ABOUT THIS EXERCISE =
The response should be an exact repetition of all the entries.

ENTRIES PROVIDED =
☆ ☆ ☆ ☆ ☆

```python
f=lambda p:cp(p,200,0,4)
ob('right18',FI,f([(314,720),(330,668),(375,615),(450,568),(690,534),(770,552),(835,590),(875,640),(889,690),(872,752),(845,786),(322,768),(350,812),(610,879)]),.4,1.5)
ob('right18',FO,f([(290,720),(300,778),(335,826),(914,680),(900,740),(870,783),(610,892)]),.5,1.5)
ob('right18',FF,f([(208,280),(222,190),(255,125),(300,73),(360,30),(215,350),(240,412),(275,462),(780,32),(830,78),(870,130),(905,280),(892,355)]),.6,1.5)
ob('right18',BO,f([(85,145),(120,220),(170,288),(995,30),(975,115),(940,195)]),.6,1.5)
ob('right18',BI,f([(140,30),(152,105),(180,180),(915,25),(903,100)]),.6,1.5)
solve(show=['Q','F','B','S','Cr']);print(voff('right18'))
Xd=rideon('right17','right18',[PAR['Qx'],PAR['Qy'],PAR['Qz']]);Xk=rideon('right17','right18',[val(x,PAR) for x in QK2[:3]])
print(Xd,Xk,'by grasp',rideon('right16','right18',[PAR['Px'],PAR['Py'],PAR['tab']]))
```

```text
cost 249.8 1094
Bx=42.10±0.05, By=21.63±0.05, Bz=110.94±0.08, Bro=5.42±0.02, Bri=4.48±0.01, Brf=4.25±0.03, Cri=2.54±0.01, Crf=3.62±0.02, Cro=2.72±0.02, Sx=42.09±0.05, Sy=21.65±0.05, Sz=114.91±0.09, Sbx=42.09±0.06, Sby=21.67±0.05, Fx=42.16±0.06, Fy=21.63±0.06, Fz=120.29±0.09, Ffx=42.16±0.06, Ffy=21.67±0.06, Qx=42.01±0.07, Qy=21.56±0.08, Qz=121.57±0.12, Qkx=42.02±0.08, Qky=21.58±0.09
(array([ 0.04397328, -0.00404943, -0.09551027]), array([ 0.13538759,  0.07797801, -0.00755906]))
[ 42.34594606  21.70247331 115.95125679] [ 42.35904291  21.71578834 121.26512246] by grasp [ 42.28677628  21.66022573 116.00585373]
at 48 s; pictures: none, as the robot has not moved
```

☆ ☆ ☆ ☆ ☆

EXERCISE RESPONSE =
```python
f=lambda p:cp(p,200,0,4)
ob('right18',FI,f([(314,720),(330,668),(375,615),(450,568),(690,534),(770,552),(835,590),(875,640),(889,690),(872,752),(845,786),(322,768),(350,812),(610,879)]),.4,1.5)
ob('right18',FO,f([(290,720),(300,778),(335,826),(914,680),(900,740),(870,783),(610,892)]),.5,1.5)
ob('right18',FF,f([(208,280),(222,190),(255,125),(300,73),(360,30),(215,350),(240,412),(275,462),(780,32),(830,78),(870,130),(905,280),(892,355)]),.6,1.5)
ob('right18',BO,f([(85,145),(120,220),(170,288),(995,30),(975,115),(940,195)]),.6,1.5)
ob('right18',BI,f([(140,30),(152,105),(180,180),(915,25),(903,100)]),.6,1.5)
solve(show=['Q','F','B','S','Cr']);print(voff('right18'))
Xd=rideon('right17','right18',[PAR['Qx'],PAR['Qy'],PAR['Qz']]);Xk=rideon('right17','right18',[val(x,PAR) for x in QK2[:3]])
print(Xd,Xk,'by grasp',rideon('right16','right18',[PAR['Px'],PAR['Py'],PAR['tab']]))
```

```text
cost 249.8 1094
Bx=42.10±0.05, By=21.63±0.05, Bz=110.94±0.08, Bro=5.42±0.02, Bri=4.48±0.01, Brf=4.25±0.03, Cri=2.54±0.01, Crf=3.62±0.02, Cro=2.72±0.02, Sx=42.09±0.05, Sy=21.65±0.05, Sz=114.91±0.09, Sbx=42.09±0.06, Sby=21.67±0.05, Fx=42.16±0.06, Fy=21.63±0.06, Fz=120.29±0.09, Ffx=42.16±0.06, Ffy=21.67±0.06, Qx=42.01±0.07, Qy=21.56±0.08, Qz=121.57±0.12, Qkx=42.02±0.08, Qky=21.58±0.09
(array([ 0.04397328, -0.00404943, -0.09551027]), array([ 0.13538759,  0.07797801, -0.00755906]))
[ 42.34594606  21.70247331 115.95125679] [ 42.35904291  21.71578834 121.26512246] by grasp [ 42.28677628  21.66022573 116.00585373]
at 48 s; pictures: none, as the robot has not moved
```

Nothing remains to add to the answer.